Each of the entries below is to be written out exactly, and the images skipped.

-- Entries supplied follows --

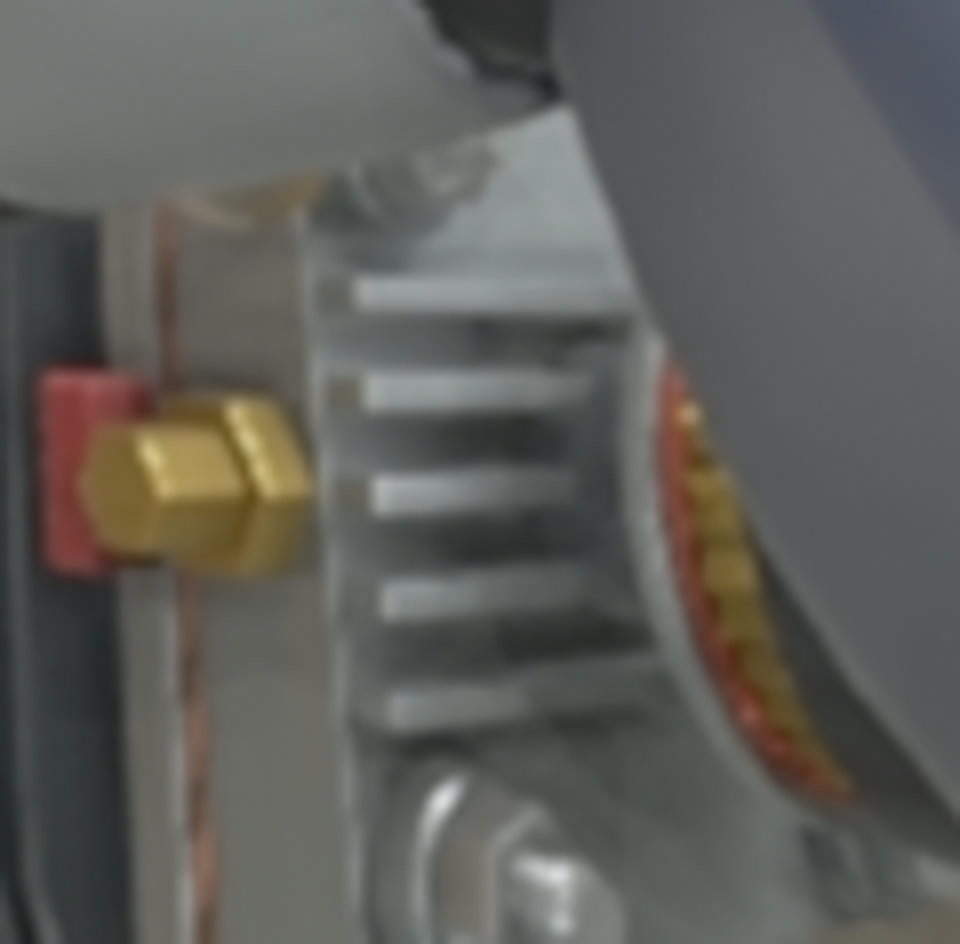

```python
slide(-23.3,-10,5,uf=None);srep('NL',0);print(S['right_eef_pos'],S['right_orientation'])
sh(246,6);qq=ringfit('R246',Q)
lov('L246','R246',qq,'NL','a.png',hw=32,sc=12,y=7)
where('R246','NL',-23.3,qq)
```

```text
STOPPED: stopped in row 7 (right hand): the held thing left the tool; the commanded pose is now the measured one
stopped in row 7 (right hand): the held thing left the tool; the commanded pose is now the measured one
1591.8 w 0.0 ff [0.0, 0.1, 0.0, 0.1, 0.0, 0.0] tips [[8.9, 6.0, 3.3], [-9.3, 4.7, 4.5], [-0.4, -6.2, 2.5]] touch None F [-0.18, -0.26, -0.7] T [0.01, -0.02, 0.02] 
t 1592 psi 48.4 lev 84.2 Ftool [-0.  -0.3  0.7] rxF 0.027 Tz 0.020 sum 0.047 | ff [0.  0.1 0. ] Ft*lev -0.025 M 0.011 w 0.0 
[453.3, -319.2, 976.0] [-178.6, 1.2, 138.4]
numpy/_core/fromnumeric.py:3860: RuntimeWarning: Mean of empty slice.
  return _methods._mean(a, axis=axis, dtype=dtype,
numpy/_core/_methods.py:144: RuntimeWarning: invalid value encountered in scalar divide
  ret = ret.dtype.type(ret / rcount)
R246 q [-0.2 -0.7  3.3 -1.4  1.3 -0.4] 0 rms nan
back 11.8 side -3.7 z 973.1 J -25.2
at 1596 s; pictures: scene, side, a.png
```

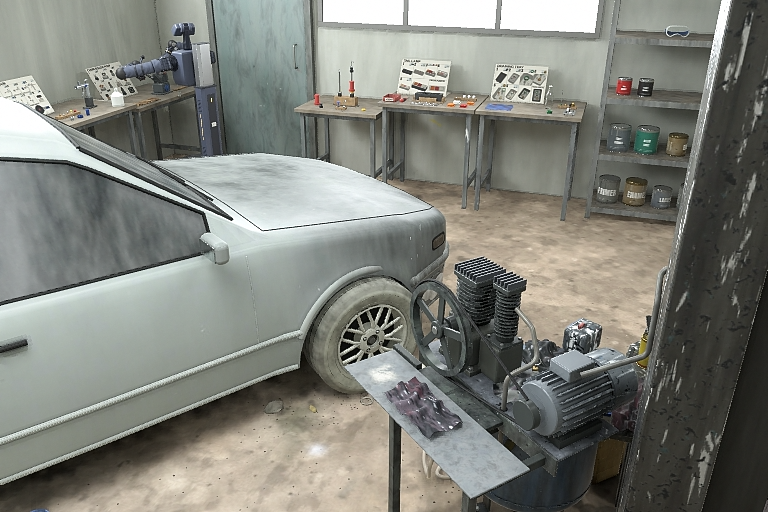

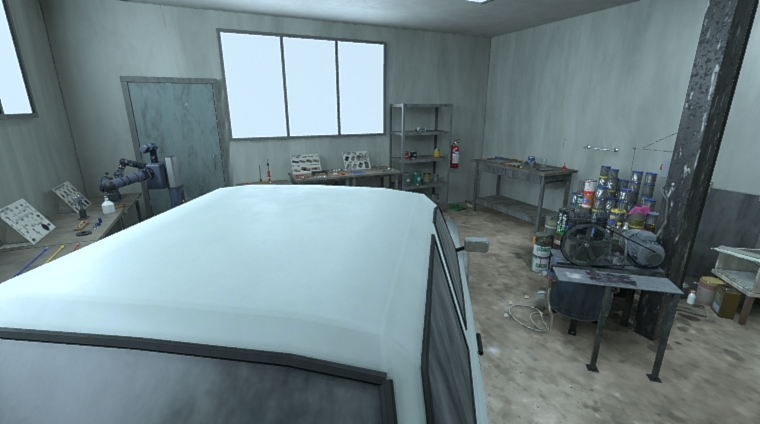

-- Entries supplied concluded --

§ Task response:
```python
slide(-23.3,-10,5,uf=None);srep('NL',0);print(S['right_eef_pos'],S['right_orientation'])
sh(246,6);qq=ringfit('R246',Q)
lov('L246','R246',qq,'NL','a.png',hw=32,sc=12,y=7)
where('R246','NL',-23.3,qq)
```

```text
STOPPED: stopped in row 7 (right hand): the held thing left the tool; the commanded pose is now the measured one
stopped in row 7 (right hand): the held thing left the tool; the commanded pose is now the measured one
1591.8 w 0.0 ff [0.0, 0.1, 0.0, 0.1, 0.0, 0.0] tips [[8.9, 6.0, 3.3], [-9.3, 4.7, 4.5], [-0.4, -6.2, 2.5]] touch None F [-0.18, -0.26, -0.7] T [0.01, -0.02, 0.02] 
t 1592 psi 48.4 lev 84.2 Ftool [-0.  -0.3  0.7] rxF 0.027 Tz 0.020 sum 0.047 | ff [0.  0.1 0. ] Ft*lev -0.025 M 0.011 w 0.0 
[453.3, -319.2, 976.0] [-178.6, 1.2, 138.4]
numpy/_core/fromnumeric.py:3860: RuntimeWarning: Mean of empty slice.
  return _methods._mean(a, axis=axis, dtype=dtype,
numpy/_core/_methods.py:144: RuntimeWarning: invalid value encountered in scalar divide
  ret = ret.dtype.type(ret / rcount)
R246 q [-0.2 -0.7  3.3 -1.4  1.3 -0.4] 0 rms nan
back 11.8 side -3.7 z 973.1 J -25.2
at 1596 s; pictures: scene, side, a.png
```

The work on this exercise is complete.